The FCC has to confront the messy reality that when ventures offer convergent services that combine conduit and content and when these ventures vertically and horizontally integrate throughout many market segments, the Commission cannot rely on absolute either/or service dichotomies to classify everything a venture provides. Even to this day the Commission cannot bring itself to confront this reality as evidenced by its utter silence on what regulatory regime should apply to Voice over the Internet Protocol and Internet Protocol Television.

It’s time to recognize that layered and convergent services defy compartmentalization into convenient, single regulatory classifications and regimes.

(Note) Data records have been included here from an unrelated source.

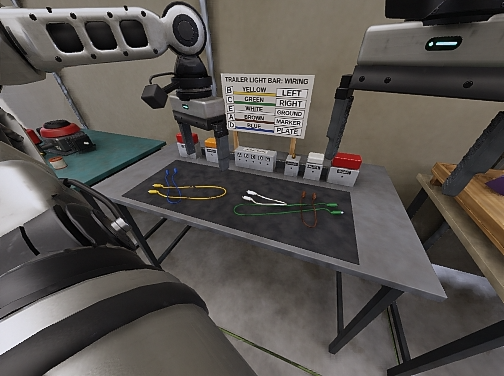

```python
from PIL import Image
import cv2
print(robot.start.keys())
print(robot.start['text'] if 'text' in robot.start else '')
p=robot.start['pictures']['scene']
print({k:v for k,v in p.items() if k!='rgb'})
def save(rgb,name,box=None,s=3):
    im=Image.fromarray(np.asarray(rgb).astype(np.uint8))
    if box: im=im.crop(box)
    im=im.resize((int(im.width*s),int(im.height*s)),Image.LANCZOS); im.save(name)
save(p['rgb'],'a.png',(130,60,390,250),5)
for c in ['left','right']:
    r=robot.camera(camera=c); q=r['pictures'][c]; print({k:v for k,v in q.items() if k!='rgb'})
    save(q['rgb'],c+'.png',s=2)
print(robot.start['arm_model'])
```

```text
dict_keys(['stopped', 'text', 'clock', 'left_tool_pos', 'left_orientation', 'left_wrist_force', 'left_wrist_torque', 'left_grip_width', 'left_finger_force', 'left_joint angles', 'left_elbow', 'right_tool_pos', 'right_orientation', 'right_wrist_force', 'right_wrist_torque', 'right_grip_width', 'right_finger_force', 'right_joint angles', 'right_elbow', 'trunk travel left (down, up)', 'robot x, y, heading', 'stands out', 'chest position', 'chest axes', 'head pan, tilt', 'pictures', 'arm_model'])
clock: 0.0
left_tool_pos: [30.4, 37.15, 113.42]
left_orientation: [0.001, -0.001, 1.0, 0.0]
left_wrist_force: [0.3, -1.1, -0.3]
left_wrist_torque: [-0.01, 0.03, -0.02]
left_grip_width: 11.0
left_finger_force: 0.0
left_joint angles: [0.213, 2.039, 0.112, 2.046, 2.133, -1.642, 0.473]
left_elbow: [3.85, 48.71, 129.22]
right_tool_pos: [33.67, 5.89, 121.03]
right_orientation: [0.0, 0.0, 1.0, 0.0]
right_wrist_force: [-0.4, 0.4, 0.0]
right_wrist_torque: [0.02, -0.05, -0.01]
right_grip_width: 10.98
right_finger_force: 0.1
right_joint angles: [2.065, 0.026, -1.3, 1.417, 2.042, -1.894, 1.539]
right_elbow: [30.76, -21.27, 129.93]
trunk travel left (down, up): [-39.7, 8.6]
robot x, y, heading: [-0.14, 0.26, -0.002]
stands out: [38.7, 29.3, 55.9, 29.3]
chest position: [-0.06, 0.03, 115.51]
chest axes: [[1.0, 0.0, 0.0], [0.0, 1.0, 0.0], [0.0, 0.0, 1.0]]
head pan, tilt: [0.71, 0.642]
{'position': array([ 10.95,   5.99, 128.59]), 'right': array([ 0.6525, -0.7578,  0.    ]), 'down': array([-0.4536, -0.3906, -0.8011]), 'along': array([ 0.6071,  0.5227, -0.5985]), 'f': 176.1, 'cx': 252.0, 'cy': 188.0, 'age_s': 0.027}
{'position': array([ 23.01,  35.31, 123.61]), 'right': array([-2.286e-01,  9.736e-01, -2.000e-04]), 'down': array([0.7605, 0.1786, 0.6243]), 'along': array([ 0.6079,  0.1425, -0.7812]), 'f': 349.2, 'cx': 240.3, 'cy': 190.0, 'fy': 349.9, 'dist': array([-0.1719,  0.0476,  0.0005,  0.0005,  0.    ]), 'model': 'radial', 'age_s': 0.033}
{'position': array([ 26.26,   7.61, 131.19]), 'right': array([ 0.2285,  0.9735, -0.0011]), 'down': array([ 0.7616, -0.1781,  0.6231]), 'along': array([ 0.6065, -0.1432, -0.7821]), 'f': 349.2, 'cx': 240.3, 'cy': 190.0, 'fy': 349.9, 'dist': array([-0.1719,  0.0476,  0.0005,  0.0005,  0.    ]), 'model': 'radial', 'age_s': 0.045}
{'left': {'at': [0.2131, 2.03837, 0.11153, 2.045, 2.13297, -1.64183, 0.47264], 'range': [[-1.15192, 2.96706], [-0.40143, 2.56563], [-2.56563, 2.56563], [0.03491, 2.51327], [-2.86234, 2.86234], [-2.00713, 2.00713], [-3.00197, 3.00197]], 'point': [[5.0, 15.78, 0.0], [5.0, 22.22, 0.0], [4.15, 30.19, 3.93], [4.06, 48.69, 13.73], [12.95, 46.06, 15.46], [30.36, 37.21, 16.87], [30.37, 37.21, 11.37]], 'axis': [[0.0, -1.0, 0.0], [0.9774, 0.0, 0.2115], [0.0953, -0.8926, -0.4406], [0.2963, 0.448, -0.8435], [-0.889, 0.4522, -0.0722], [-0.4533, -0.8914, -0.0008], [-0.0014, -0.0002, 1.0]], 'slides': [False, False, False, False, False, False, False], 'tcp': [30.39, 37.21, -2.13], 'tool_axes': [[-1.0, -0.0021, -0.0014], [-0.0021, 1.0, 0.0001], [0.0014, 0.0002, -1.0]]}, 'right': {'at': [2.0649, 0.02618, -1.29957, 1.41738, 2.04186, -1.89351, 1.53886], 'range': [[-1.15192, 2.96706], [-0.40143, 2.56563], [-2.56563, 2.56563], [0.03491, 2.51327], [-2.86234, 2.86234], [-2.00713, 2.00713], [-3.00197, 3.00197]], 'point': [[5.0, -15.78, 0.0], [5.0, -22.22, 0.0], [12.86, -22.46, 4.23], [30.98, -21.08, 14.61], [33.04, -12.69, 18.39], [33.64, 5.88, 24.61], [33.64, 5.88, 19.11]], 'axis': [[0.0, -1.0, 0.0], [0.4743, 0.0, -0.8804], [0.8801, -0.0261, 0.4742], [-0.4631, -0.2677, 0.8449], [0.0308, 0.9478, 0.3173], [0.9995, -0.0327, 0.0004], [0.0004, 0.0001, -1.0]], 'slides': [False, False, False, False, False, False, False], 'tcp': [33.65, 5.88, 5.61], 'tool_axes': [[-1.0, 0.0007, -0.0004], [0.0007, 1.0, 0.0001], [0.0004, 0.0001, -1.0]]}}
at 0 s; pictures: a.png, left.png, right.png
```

Determining Causality in Telecommunications

With the FCC and most government actors obsessed with incentive creation, it makes sense to determine whether and how a regulatory or deregulatory action causes some desired outcome. Consider the creation of incentives to invest in physical plant. Incumbent carriers have spent a lot of time, money and effort arguing that regulation creates investment disincentives and deregulation does the desired opposite. This simplistic and not always correct premise constitutes the prevailing wisdom in the U.S.

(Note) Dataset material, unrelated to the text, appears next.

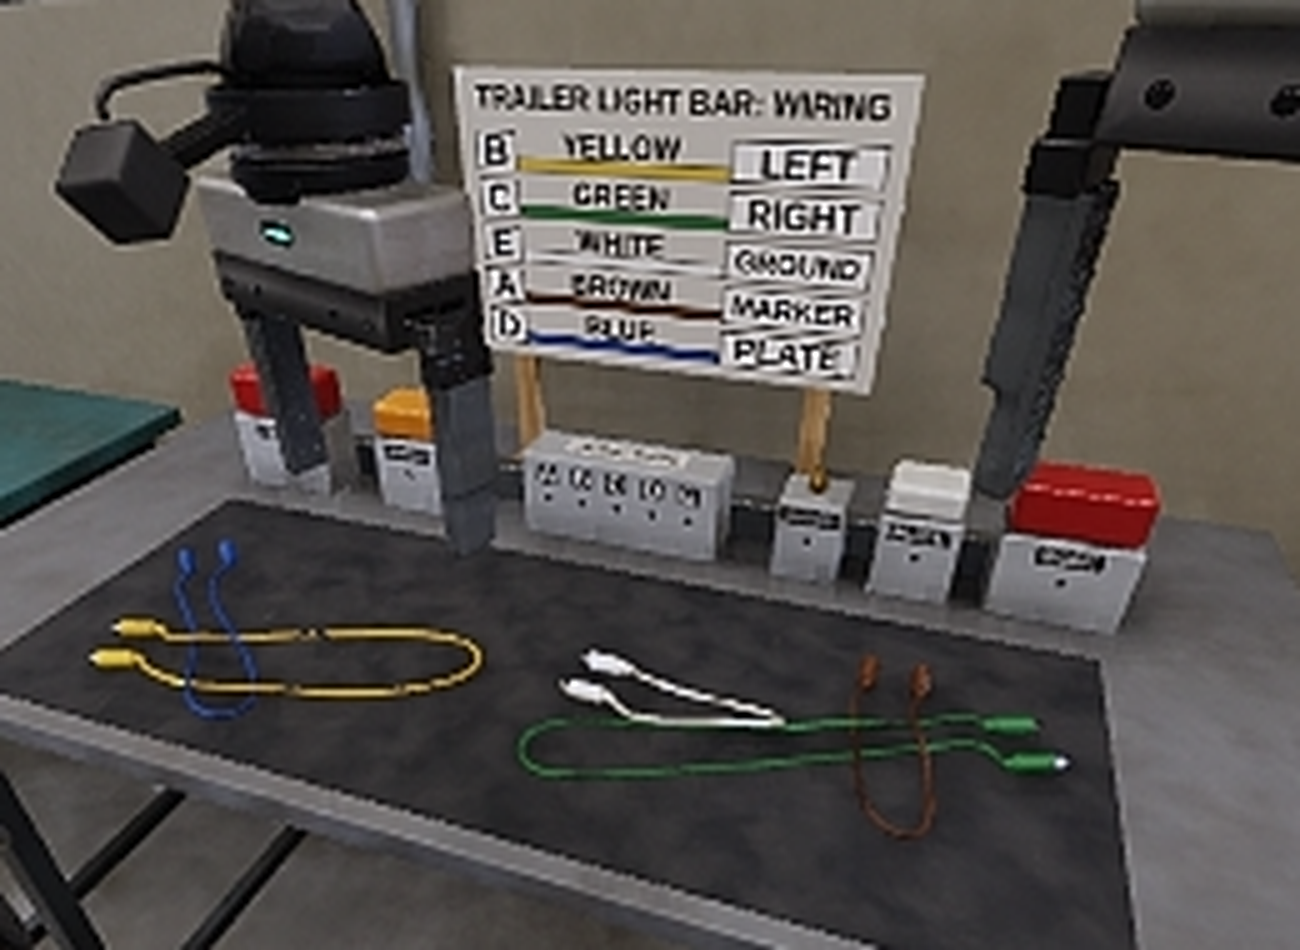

Using this mindset, sponsored researchers have argued that next generation network plant skyrocketed soon after the FCC abandoned local loop unbundling and other “sharing” requirements. Let’s probe this assertion. First, recall that local loop unbundling was not something incumbent Local Exchange Carriers (“ILECs”) gave away or shared. Resellers and repackagers of local switching and routing plant paid the incumbents, albeit at a rate below what the ILECs would like to have been paid. Second I have found—deep, deep, deep in the FCC’s obscure statistics and data collection process—that compulsory rentals from incumbents to newcomers peaked at 12%, a level never close to forcing incumbents to invest in plant that they would have to make available solely to competitors. See Trends in Telephone Service (Aug. 2008), at p. 8-8; available at http://hraunfoss.fcc.gov/edocs_public/attachmatch/DOC-284932A1.pdf.




The FCC stopped preparing this helpful source of information, but the percentage of resold ILEC lines has declined below the 8% reported in 2007 in light of the fact that rates to Competitive Local Exchange Carriers (“CLECs”) can exceed retail rates to end users, a price squeeze, but one the FCC and the Supreme Court in the Linkline case has no concerns.

Let’s assume that ILECs actually did increase their aggregate plant investment after the FCC abandoned local loop unbundling, bearing in mind that the Commission never required leasing of next generation plant such as dark or even lit fiber. Did deregulation cause all of the new investment? Of course not. Might the business cycle have had something to do with it? Might the cost of capital have had something to do with it? Might competitive necessity have had something to do with it? Oh and might declining market share and revenues in core business lines such as Plain Old Telephone Service have had something to do with it?

Whatever disincentive local loop unbundling imposed paled in comparison to incumbents’ need to find new revenues. Giving the ILECs due credit they have invested in next generation networks, mostly wireless and video plant for which no unbundling requirement ever applied. As to new found zeal in investing in Digital Subscriber Line services, might the ILECs want to make relatively small additional investment in already amortized copper plant, to secure some of the broadband growth market?

In a nutshell: do not buy the assertion that carriers make investment go/no decisions solely on the state of regulatory oversight. Carriers make sound business decisions, affected more by business conditions than the relatively minor impact of any FCC regulatory or deregulatory decision.